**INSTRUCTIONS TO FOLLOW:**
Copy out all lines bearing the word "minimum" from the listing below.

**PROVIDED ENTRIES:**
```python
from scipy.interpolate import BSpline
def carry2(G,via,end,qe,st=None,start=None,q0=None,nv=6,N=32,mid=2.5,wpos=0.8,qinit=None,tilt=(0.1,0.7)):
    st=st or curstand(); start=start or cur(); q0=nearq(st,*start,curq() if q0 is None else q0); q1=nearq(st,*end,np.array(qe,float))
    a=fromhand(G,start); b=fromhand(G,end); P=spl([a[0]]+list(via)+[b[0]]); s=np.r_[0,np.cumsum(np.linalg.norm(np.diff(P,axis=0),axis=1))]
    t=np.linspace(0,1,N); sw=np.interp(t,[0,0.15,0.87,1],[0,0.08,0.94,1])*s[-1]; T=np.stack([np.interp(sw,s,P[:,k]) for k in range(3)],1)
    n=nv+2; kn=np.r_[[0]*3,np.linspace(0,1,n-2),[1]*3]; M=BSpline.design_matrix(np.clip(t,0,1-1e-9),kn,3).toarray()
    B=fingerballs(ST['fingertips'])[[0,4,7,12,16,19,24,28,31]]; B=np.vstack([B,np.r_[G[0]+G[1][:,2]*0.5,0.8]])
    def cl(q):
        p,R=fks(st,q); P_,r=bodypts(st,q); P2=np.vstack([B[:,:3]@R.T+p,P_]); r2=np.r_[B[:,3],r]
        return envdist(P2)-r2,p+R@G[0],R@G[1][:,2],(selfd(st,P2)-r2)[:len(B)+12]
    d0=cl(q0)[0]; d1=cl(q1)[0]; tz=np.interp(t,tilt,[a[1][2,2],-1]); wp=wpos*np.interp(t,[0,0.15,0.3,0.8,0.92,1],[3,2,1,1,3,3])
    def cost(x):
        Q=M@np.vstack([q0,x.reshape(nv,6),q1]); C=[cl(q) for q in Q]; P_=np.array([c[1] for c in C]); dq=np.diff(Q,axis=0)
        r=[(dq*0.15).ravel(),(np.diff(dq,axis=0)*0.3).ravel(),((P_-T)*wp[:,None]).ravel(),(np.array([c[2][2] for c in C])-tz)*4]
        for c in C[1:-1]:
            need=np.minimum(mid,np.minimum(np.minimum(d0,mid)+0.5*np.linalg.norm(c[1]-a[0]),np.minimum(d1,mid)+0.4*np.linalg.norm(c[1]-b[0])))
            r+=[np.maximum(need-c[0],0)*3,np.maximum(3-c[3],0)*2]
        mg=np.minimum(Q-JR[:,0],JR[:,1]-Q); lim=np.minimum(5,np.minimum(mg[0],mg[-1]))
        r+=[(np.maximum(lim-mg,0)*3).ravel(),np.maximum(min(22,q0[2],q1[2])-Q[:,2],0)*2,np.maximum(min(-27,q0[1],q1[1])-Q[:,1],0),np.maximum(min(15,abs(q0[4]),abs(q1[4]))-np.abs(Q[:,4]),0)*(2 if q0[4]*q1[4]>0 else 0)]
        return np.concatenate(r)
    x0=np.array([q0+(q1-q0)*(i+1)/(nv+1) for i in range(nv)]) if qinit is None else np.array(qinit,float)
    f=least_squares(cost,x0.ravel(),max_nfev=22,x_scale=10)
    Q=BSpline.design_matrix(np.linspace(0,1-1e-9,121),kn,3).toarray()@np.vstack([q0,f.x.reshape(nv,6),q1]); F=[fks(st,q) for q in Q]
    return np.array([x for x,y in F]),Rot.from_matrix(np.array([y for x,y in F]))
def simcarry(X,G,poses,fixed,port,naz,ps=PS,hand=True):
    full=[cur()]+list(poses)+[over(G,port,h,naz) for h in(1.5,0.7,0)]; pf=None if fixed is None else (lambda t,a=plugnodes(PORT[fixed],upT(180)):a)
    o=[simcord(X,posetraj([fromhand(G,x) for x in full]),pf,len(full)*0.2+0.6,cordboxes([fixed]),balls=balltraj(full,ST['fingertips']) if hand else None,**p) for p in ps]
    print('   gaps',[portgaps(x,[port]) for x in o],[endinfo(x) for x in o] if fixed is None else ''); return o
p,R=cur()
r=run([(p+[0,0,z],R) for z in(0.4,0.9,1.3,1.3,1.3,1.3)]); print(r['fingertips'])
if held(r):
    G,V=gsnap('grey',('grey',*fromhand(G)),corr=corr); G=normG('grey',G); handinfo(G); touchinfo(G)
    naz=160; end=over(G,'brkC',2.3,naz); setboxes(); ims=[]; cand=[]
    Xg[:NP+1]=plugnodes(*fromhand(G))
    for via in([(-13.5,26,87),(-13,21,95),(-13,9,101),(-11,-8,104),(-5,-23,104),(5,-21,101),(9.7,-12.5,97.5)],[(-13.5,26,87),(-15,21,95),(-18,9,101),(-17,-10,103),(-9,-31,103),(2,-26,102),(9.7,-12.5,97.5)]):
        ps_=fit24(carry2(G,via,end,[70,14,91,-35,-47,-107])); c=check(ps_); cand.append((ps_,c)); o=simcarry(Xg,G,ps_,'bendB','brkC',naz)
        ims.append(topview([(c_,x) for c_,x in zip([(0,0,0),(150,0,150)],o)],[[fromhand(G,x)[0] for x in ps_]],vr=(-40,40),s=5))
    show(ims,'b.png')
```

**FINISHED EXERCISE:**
            need=np.minimum(mid,np.minimum(np.minimum(d0,mid)+0.5*np.linalg.norm(c[1]-a[0]),np.minimum(d1,mid)+0.4*np.linalg.norm(c[1]-b[0])))
        mg=np.minimum(Q-JR[:,0],JR[:,1]-Q); lim=np.minimum(5,np.minimum(mg[0],mg[-1]))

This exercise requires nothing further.